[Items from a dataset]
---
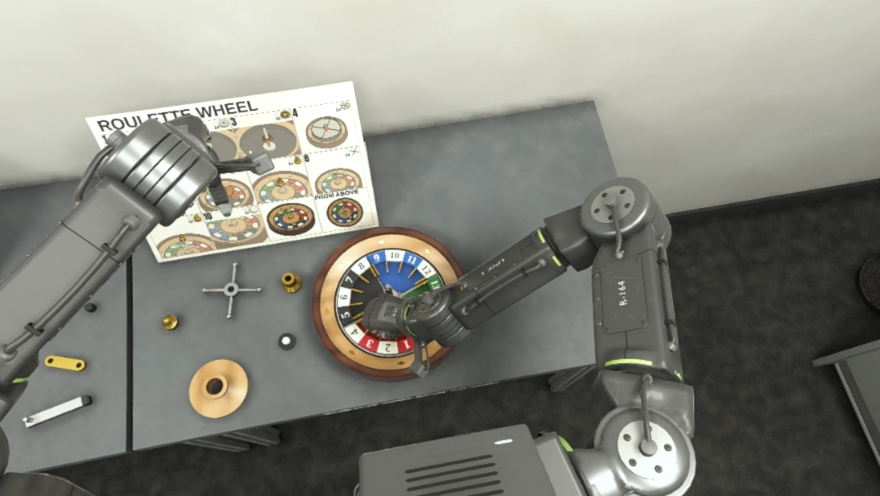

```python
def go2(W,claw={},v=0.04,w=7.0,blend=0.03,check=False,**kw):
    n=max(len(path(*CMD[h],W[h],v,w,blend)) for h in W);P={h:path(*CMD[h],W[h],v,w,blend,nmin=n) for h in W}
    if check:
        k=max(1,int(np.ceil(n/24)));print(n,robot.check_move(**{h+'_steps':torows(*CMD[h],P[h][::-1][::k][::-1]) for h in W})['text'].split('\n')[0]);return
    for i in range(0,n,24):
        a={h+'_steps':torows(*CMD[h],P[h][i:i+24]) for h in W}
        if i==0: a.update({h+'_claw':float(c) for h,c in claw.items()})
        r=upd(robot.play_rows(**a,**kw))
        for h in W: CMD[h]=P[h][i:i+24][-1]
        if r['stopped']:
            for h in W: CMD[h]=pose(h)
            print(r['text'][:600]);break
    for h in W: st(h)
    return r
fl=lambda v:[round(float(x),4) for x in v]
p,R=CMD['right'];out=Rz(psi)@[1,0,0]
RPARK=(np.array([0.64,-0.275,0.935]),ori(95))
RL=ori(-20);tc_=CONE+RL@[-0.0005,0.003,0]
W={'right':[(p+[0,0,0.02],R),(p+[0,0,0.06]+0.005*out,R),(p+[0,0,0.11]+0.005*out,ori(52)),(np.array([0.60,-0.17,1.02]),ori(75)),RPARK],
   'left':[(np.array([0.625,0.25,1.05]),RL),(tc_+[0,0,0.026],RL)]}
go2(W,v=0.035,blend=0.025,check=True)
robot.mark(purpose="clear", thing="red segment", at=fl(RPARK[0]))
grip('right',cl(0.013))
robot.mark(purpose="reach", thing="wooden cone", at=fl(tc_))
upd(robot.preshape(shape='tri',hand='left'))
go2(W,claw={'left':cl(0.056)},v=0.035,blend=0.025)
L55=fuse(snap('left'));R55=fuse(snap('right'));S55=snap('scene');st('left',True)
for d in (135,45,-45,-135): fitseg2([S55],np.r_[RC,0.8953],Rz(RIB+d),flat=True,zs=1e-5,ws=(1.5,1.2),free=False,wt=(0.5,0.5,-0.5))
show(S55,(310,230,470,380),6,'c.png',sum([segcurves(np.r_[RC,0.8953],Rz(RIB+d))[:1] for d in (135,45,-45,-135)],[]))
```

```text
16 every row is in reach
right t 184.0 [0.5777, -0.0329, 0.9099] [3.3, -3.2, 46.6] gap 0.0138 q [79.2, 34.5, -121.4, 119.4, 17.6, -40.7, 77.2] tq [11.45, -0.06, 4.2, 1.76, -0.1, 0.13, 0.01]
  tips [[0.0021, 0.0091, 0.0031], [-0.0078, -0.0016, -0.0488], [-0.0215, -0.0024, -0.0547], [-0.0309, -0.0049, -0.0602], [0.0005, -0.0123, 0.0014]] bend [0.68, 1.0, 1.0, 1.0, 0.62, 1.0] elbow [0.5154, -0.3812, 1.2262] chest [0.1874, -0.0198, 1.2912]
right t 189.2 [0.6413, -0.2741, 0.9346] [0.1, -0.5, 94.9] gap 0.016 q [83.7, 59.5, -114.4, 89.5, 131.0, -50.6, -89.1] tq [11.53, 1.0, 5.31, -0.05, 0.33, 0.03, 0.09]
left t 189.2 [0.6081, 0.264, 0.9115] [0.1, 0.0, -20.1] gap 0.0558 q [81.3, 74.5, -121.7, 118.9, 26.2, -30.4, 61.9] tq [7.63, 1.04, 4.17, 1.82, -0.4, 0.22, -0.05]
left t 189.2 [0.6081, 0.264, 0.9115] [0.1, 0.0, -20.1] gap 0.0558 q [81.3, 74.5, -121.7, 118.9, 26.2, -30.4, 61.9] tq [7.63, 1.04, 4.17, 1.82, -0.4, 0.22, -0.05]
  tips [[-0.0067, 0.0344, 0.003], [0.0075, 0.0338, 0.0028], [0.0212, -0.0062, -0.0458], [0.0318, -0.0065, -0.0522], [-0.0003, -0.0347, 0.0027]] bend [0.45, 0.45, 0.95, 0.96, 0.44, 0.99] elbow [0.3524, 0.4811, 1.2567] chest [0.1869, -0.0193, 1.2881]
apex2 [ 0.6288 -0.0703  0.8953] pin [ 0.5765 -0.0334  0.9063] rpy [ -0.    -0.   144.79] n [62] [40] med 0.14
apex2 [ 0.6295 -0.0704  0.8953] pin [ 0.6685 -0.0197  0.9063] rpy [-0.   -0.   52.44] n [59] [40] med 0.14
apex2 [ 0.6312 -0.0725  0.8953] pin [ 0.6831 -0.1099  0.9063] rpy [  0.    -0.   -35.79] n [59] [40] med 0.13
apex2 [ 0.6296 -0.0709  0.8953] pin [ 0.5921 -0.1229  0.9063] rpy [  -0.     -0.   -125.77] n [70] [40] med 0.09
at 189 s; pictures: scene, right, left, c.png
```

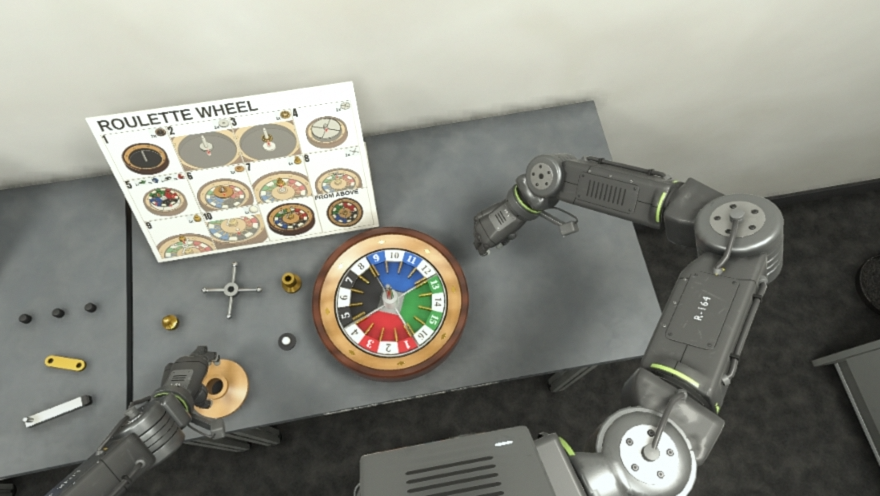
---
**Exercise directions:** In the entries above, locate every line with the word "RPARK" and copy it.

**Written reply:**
RPARK=(np.array([0.64,-0.275,0.935]),ori(95))
W={'right':[(p+[0,0,0.02],R),(p+[0,0,0.06]+0.005*out,R),(p+[0,0,0.11]+0.005*out,ori(52)),(np.array([0.60,-0.17,1.02]),ori(75)),RPARK],
robot.mark(purpose="clear", thing="red segment", at=fl(RPARK[0]))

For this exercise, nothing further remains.